Another set of Semantic Kernel functions begins to implement a form of autonomy. This is where things get really interesting, because by managing context our Semantic Kernel agent can select the appropriate plugins from its current library to deliver answers.
Here we can take advantage of Semantic Kernel’s planners to create a workflow. The recently released Handlebars planner can dynamically generate an orchestration that includes loops and conditional statements. When a user creates a task in a chat, the planner creates an orchestration based on those instructions, calling plugins as needed to complete the task. Semantic Kernel draws on only those plugins defined in your kernel code, using a prompt that ensures that only those plugins are used.
There are issues with code that operates autonomously. How can you be sure that it remains grounded, and avoids inaccuracies and errors? One option is to work with the Prompt Flow tool in Azure AI Studio to build a test framework that evaluates the accuracy of your planners and plugins. It’s able to use a large array of benchmark data to determine how your agent works with different user inputs. You may need to generate synthetic queries to get enough data, using an LLM to produce the initial requests.
Microsoft’s Copilots are an example of intelligent agents in action, and it’s good to see the Semantic Kernel team using the term. With more than 30 years of research into software agents, there’s a lot of experience that can be mined to evaluate and improve the results of Semantic Kernel orchestration, and to guide developers in building out the user experiences and framings that these agents can offer.
Intelligent agents 30 years on
It’s important to note that Semantic Kernel’s agent model differs from the original agent concept in one significant way: You are not sending out intelligent code to run queries on remote platforms. But in the last 30 years or so, we’ve seen a major revolution in distributed application development that has changed much of what’s needed to support agent technologies.
The result of this new approach to development is that there’s no longer any need to run untrusted, arbitrary code on remote servers. Instead, we can take advantage of APIs and cloud resources to treat an agent as an orchestrated workflow spanning distributed systems. Further, that agent can intelligently reorganize that orchestration based on previous and current operations. Modern microservices are an ideal platform for this, building on service-oriented architecture concepts with self-documenting OpenAPI and GraphQL descriptions.
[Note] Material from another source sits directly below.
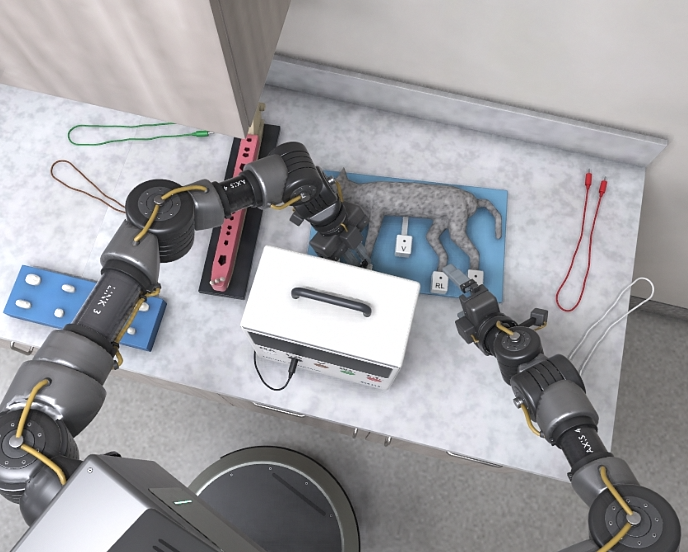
This seems to be the model that Semantic Kernel is adopting, by providing a framework to host those dynamic workflows. Mixing API calls, vector searches, and OpenAI plugins with a relatively simple programmatic scaffolding gives you a way to construct a modern alternative to the original agent premise. After all, how could we distinguish benign agents from malware? In 1994 computer viruses were a rare occurrence, and network attacks were the stuff of science fiction.
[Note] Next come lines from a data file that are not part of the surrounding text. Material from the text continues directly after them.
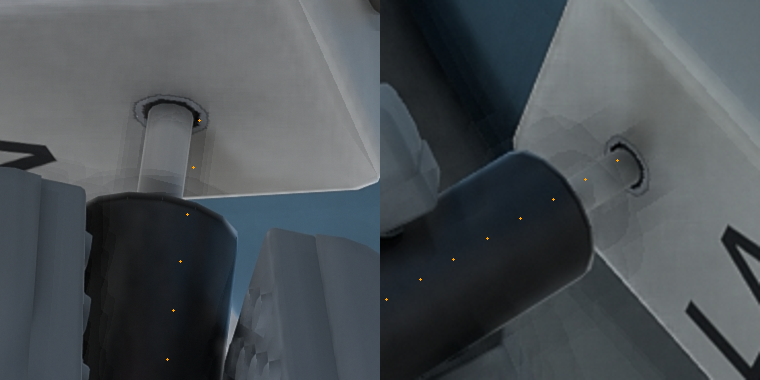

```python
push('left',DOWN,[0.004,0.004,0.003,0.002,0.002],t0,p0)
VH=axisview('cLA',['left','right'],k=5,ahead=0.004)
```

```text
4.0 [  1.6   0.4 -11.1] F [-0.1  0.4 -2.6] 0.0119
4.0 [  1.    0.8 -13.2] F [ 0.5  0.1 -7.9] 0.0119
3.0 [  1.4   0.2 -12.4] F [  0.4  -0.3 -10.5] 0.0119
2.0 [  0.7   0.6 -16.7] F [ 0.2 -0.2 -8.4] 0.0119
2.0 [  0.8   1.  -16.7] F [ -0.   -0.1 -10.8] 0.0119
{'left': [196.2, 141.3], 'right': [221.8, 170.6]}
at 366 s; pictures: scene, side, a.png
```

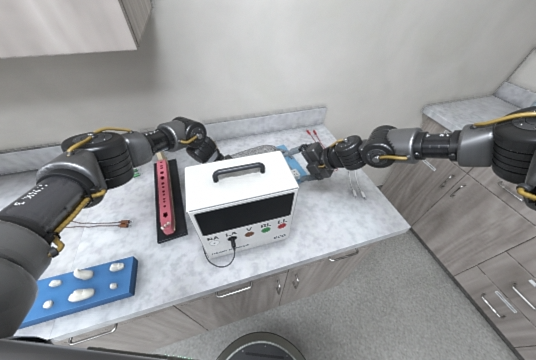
Today we can use OpenAPI definitions to teach LLMs how to query and extract data from trusted APIs. All of the code needed to make those connections is delivered by the underlying AI: All you need is a prompt and a user question. Semantic Kernel provides the prompts, and delivers the answers in natural language, in context with the original question.
You can think of this as a modern approach to realizing those early agent concepts, running code in one place in the cloud, rather than on many different systems. Using APIs reduces the load on the systems that provide information to the agent and makes the process more secure.
As these technologies evolve, it’s important not to treat them as something totally new. This is the result of decades of research work, work that’s finally meeting its intended users. There’s a lot in that research that could help us deliver reliable, user-friendly, intelligent agents that serve as our proxies in the next-generation network—much as those initial researchers intended back in the 1990s.